By late April 1975, it had become all too clear that the 19-year-long Vietnam War was nearly over. With the People’s Army of North Vietnam just outside the city limits, Saigon—the then capital of the Republic of South Vietnam—was only days away from falling into enemy hands.
The reality soon set in for U.S. Ambassador Graham Martin, and a full evacuation of all American military and civilian personnel in Saigon, along with thousands South Vietnamese civilians, was ordered. The evacuation, dubbed “Operation Frequent Wind,” called for the U.S. Embassy in Saigon to be a secondary evacuation point but the complex was soon overwhelmed by locals and high-ranking South Vietnamese politicians alike, all desperate to flee the country.

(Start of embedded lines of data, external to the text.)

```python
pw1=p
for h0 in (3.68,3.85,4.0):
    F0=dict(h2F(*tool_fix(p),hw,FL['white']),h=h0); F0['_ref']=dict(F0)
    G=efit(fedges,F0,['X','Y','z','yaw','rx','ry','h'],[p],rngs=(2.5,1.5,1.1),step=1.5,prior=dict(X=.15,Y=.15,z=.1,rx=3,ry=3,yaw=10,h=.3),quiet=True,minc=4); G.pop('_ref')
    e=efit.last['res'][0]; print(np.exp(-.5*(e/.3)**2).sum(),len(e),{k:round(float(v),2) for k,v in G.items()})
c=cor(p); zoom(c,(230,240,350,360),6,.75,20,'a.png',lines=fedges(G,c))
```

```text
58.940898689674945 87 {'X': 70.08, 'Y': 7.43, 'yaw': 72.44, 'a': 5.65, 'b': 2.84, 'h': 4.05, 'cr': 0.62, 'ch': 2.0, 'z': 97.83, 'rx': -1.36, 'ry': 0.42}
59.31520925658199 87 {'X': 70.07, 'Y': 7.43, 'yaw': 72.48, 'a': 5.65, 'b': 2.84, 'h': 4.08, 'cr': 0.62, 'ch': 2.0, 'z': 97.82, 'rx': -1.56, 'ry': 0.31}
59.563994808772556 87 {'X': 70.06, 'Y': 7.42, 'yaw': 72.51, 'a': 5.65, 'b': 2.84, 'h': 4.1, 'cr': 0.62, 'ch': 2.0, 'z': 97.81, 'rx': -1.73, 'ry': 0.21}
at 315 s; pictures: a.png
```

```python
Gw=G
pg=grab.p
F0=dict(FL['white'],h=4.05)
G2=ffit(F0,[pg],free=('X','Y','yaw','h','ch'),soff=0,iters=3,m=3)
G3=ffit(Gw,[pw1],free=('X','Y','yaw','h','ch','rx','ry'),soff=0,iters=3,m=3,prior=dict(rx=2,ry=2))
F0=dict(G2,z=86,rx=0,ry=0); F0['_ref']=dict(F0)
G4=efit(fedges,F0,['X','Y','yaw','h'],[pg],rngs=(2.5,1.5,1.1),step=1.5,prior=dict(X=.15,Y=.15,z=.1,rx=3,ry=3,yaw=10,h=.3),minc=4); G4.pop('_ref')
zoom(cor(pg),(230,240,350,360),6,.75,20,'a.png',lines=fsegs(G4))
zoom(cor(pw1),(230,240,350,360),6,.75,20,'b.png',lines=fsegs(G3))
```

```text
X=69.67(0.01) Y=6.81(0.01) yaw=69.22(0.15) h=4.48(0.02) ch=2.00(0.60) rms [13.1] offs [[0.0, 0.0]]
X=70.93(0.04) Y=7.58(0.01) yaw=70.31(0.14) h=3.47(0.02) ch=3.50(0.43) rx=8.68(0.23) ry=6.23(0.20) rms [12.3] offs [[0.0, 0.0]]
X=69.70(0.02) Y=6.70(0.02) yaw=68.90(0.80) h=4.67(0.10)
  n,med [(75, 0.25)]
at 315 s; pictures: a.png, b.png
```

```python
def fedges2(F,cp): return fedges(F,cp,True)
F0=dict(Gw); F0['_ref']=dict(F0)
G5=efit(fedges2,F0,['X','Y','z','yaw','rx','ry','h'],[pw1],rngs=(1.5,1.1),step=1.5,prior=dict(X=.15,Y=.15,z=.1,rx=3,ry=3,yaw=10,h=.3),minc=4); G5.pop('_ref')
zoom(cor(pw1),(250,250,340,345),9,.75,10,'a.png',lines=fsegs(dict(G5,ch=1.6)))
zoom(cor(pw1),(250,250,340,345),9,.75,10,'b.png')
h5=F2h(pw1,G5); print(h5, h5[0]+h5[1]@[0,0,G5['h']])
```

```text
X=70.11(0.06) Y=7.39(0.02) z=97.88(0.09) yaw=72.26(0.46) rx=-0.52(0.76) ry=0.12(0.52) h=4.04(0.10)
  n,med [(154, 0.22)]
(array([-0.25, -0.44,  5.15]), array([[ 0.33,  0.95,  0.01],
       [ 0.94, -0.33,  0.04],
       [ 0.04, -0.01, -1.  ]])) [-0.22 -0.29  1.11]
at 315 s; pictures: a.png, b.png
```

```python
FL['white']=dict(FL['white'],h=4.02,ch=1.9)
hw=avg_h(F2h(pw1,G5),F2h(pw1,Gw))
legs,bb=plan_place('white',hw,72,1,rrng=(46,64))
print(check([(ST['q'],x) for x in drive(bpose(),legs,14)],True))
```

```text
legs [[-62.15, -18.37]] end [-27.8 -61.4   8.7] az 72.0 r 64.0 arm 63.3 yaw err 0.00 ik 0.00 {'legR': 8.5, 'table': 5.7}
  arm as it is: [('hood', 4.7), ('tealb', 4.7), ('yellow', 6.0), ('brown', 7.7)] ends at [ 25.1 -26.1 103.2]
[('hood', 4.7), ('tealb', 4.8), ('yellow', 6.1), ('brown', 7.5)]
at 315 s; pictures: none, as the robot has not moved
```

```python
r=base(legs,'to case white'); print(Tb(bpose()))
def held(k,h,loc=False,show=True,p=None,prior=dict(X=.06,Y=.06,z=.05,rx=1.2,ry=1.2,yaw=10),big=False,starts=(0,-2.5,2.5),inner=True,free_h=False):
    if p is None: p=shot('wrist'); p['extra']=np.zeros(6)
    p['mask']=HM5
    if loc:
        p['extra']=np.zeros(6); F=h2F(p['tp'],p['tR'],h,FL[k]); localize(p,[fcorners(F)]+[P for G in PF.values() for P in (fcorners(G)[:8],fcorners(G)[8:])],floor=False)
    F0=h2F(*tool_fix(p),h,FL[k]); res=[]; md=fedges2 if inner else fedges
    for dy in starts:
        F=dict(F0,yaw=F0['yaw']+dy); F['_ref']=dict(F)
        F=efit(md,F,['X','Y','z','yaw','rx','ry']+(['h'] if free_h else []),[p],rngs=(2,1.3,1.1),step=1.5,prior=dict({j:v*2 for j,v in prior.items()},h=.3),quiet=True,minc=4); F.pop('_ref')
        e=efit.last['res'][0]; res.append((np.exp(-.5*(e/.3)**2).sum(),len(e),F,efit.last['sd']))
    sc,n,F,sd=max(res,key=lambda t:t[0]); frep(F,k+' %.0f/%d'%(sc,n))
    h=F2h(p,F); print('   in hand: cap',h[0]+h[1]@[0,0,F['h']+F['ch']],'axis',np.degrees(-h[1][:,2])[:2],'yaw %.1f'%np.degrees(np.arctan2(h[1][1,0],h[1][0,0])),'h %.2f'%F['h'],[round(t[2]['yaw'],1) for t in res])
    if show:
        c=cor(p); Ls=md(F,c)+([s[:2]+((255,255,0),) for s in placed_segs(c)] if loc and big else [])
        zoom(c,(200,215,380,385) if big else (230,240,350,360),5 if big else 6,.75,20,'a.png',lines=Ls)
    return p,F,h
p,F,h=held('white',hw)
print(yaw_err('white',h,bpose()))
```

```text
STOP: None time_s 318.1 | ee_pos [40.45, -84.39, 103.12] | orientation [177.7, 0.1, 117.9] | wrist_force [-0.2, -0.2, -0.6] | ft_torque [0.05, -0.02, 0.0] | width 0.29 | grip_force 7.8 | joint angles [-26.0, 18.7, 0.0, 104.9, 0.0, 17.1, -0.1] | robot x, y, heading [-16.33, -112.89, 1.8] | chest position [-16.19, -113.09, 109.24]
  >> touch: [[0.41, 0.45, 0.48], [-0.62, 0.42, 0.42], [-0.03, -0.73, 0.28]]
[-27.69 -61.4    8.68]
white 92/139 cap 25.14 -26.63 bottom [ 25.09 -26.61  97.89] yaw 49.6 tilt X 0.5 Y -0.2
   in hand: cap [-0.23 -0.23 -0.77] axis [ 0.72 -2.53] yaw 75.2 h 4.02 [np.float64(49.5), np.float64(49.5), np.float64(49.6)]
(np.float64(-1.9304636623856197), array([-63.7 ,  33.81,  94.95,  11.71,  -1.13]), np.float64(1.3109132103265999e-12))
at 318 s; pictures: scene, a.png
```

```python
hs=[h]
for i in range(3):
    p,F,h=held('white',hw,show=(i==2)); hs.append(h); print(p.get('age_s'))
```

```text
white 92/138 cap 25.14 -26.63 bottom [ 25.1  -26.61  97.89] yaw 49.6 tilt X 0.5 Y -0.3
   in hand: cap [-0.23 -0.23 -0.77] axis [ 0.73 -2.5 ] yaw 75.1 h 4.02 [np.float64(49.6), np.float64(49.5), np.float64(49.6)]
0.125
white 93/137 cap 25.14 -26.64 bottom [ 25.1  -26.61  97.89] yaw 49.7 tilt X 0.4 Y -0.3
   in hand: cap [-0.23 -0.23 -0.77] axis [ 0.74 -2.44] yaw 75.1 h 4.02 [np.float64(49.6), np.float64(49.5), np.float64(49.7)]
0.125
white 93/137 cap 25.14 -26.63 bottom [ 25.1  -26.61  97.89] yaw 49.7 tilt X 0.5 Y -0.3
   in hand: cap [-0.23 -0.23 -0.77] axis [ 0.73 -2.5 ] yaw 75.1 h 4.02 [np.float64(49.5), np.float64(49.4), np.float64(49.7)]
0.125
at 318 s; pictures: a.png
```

In all, 7,000 people were airlifted out of South Vietnam in just two days, many of them via the U.S. Embassy. The last to leave were 11 U.S. Marines that had taken up position on the embassy’s roof, after fighting back massive, unruly crowds that had overrun the building’s grounds. The marines were evacuated from the embassy at 7:53 AM on April 30, marking the unceremonious end to America’s involvement in the Vietnam War.
The former embassy itself no longer exists. Vietnam handed the building back over to the U.S. in 1995 after the two countries re-established diplomatic relations but the complex was in need of numerous repairs after being neglected for over 20 years. The building was demolished in 1998 and a new Consulate-General was built adjacent to the old embassy.
Know Before You Go
Today, history buffs can visit the site of what was once the US embassy, and be guided through the history and events that took place at this important location.The rooftop stairway from the original embassy building was salvaged and is now on display at the Gerald R. Ford Presidential Museum in Grand Rapids, Michigan.